Looking at studies in patients with “traditional” diverticulosis, most manometric investigations, as already stated, were carried out in the rectum and (at best) very distal sigmoid area. Therefore, it was possible that the portion of the viscus harboring diverticula might have not been studied at all. This might justify the fact that increased pressures were documented[44-47] or not found[48-51] with respect to controls and in response to pharmacological stimulation. Similar contrasting results were reported from myolectrical studies of the rectosigmoid area[52,53]. However, more recent studies, carried out in the true sigmoid and descending colon (and, therefore, investigating colonic segments actually bearing diverticula) are available, which showed an increased motor activity in such patients (both symptomatic and asymptomatic) with respect to controls[54,55]. This abnormal motility was reduced following surgery[56]. More recently, we investigated colonic motility in patients with symptomatic uncomplicated diverticular disease, by means of a 24-hour manometric technique that allows studying most of the viscus, its daily fluctuations[57], and detection of the motor equivalents of mass movements, the so-called high-amplitude propagated contractions (HAPC)[58]. With respect to controls, patients with diverticulosis displayed a significantly overall increase of daily motor activity, except in the transverse colon (the segment not involved by diverticula), and of propulsive activity[59]. Interestingly, patients had several retropropagated HAPC (never observed in controls), and the motor activity of the affected segments, especially the sigmoid, was significantly higher than that of the unaffected ones (the transverse).

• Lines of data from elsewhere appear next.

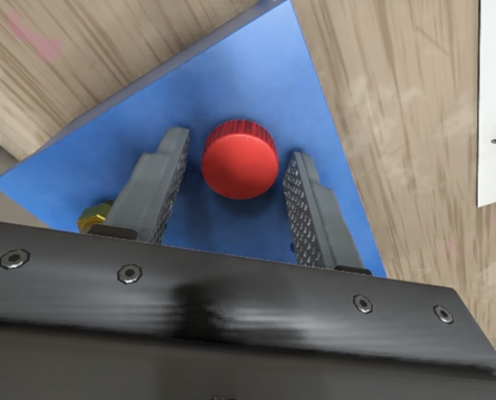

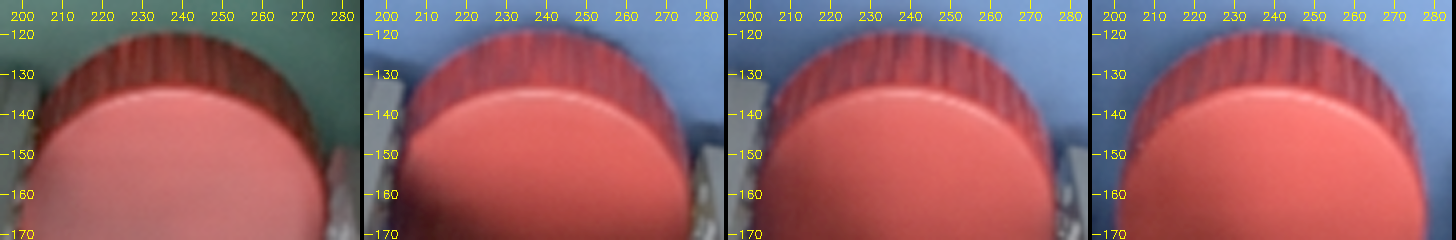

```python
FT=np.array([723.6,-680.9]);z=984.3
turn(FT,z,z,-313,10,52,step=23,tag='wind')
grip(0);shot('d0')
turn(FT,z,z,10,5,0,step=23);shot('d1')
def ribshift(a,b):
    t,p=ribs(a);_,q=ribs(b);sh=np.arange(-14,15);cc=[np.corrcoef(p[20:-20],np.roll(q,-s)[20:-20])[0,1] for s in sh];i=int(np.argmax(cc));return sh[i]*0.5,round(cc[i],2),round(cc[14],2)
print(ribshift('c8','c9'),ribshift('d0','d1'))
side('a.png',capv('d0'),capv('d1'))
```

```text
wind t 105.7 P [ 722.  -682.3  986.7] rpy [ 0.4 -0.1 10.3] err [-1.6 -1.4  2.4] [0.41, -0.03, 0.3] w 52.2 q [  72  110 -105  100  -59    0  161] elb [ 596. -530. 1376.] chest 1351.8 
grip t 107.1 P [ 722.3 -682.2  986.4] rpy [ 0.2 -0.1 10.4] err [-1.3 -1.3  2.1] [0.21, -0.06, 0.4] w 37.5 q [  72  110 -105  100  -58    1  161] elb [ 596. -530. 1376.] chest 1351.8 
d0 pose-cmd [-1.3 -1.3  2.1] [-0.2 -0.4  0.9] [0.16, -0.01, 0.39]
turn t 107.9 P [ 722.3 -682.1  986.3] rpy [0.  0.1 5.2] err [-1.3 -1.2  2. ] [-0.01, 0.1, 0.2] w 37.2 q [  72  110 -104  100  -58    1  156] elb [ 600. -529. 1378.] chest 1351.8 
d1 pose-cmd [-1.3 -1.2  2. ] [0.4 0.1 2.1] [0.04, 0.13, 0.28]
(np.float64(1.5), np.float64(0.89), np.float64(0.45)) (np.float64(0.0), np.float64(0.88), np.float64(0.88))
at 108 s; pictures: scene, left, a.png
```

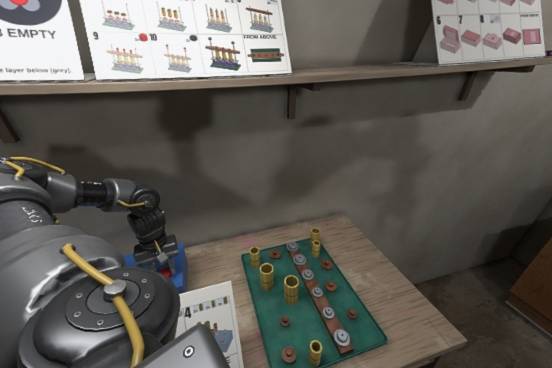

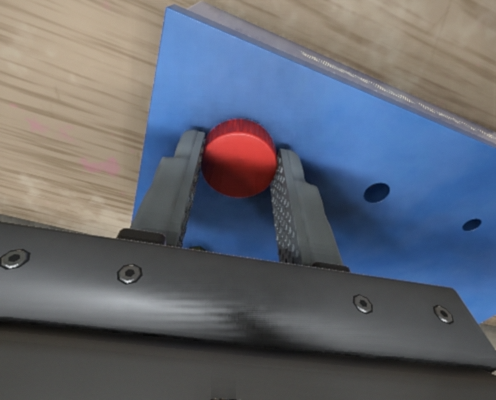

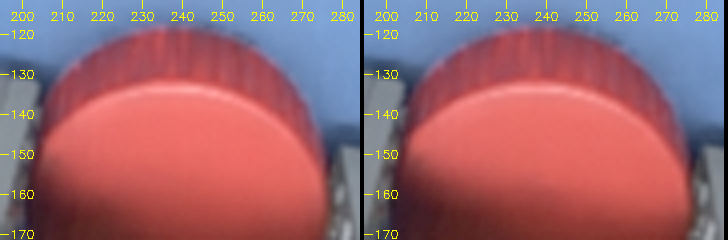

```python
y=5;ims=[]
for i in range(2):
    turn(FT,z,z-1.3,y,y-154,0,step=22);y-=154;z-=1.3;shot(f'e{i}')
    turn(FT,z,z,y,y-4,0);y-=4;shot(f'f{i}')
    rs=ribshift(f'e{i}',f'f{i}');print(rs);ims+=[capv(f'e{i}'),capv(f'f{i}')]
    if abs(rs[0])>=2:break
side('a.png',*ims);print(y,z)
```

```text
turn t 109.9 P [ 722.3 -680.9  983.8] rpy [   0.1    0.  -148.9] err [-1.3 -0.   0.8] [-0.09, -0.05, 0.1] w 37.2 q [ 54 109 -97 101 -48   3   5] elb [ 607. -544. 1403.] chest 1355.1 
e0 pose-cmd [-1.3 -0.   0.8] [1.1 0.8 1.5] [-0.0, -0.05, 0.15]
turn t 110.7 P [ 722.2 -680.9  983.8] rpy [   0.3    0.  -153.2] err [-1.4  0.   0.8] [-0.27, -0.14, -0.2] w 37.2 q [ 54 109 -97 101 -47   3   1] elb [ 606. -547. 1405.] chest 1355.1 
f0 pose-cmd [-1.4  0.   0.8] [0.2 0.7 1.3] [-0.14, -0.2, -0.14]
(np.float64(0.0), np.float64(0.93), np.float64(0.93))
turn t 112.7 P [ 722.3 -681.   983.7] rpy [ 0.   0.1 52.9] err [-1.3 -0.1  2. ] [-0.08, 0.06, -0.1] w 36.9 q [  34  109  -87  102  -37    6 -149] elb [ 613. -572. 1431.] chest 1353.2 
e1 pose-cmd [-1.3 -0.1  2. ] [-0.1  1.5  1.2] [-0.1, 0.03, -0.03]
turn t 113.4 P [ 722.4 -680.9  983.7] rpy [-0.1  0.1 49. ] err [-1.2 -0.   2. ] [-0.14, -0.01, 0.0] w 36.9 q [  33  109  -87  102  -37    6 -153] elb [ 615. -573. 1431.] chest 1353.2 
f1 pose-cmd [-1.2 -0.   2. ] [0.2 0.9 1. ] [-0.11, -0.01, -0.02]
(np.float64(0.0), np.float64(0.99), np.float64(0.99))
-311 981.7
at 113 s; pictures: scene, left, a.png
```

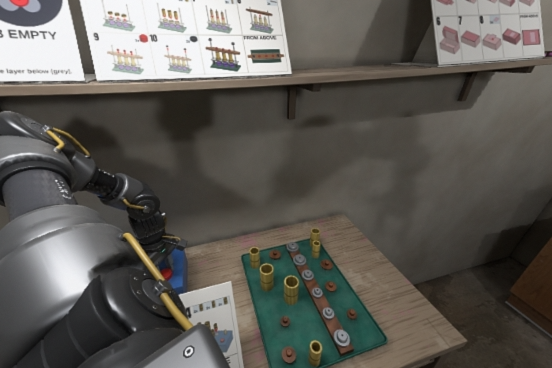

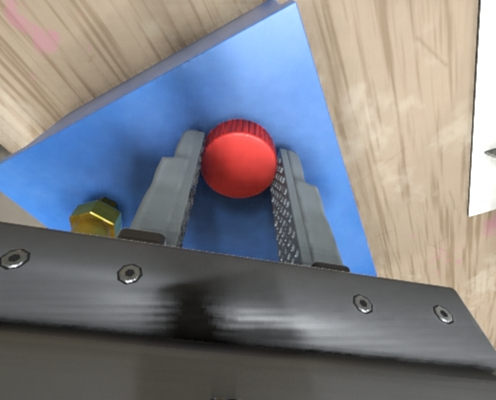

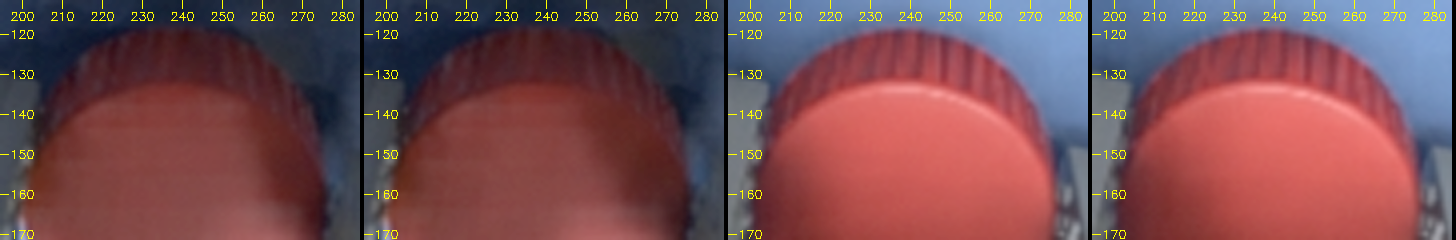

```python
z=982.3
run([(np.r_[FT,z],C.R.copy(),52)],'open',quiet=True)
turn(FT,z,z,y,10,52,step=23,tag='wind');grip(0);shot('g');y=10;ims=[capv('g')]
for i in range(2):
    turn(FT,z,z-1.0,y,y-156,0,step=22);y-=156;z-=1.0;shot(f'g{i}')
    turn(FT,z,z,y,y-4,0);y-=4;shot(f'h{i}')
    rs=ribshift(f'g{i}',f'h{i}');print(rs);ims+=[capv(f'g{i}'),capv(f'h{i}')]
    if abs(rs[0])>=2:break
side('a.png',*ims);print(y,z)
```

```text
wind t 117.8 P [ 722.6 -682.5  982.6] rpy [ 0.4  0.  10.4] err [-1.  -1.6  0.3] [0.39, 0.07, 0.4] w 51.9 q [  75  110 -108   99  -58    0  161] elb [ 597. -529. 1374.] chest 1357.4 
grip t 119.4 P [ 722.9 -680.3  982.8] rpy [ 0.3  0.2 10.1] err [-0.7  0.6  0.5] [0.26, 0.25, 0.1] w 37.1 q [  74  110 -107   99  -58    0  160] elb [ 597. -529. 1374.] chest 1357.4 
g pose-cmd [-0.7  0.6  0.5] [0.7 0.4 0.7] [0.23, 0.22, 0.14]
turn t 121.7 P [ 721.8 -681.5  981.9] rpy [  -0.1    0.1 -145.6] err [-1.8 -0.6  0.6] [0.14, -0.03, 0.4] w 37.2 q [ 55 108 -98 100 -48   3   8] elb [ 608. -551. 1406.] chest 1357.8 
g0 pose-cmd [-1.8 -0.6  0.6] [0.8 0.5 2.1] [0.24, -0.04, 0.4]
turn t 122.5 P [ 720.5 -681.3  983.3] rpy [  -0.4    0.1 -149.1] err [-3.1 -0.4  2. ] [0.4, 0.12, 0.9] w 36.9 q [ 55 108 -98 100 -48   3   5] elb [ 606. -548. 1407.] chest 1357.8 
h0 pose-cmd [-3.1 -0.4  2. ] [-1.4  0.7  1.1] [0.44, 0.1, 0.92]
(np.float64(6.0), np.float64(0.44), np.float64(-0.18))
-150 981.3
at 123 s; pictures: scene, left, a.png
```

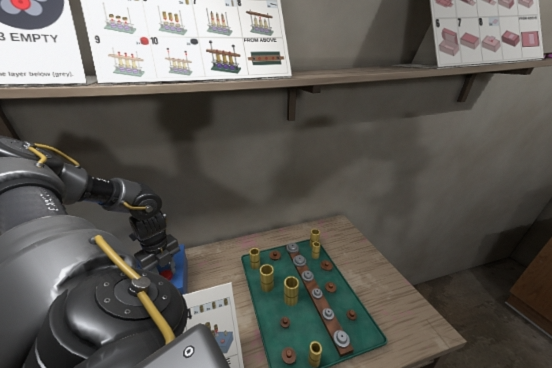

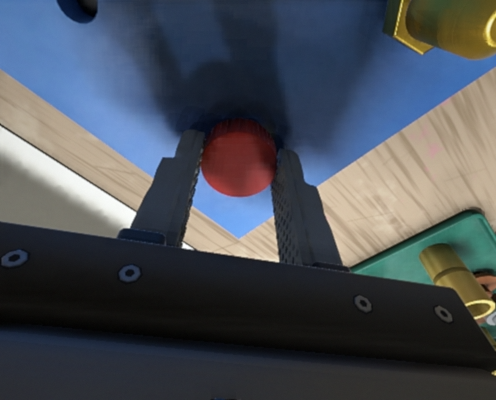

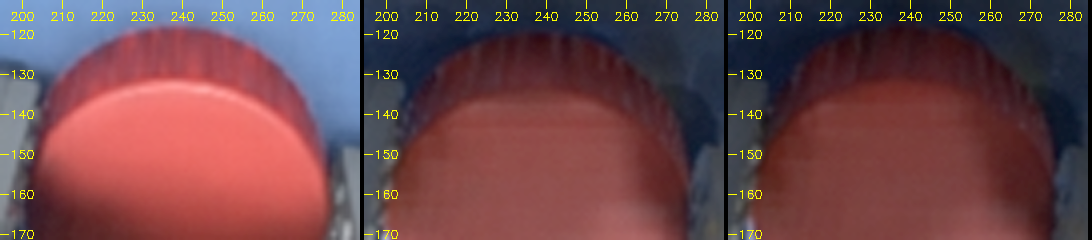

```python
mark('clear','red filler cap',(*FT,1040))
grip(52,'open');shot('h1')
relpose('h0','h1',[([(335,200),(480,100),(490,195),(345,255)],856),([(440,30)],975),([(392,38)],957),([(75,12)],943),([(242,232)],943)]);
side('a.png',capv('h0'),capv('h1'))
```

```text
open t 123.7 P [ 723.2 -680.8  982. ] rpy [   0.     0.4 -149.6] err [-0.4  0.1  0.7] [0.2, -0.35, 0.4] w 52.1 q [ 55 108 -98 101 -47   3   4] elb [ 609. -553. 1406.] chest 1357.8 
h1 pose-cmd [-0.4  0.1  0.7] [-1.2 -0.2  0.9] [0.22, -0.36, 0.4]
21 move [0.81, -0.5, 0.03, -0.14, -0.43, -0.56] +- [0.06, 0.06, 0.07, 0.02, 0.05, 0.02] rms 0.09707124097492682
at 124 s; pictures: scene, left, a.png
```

All the above observations seem to support a discrete role of colonic motility (with the probable concourse of other factors) as a pathophysiological mechanism in diverticular disease. Colonic motility is influenced by the aging process, as shown by the decrease of HAPC frequency with age, whereas segmental contractile activity increases[60]. Anatomical studies in experimental animal models showed that these changes might be related to aging of colonic smooth muscle[61].
The muscle thickening observed in affected bowel segments was thought to be obstructive, and to contribute to the delayed transit of feces[18]. Studies with intracolonic displacement tools suggested that an accentuation of segmentary motor activity (as observed in diverticular disease) might abolish oro-aboral progression of contents[62], thereby facilitating retropropulsion and drying of the semiliquid fecal matter. Moreover, reverse peristalsis, as observed in animal studies, might be a general response to distal obstruction associated with a narrowed terminal colon segment[63]. We have shown that a similar mechanism is present in diverticulosis, and this might have some pathophysiological relevance (for instance, a local nondominant pacemaker might take over in the “spastic” region, initiating an oral spreading of contractions along the less active proximal colonic segments).
Although many evidences suggest that colonic diverticular disease is related to low-residue diet, the scarce effectiveness of dietary manipulations[64] and the complex relationships with other factors, among which abnormal colonic motility might play an important role, still make this disease a fascinating pathophysiological puzzle. Further studies are needed to understand the intrinsic mechanisms better and possibly, to give us useful insights for a better and more targeted therapeutic approach.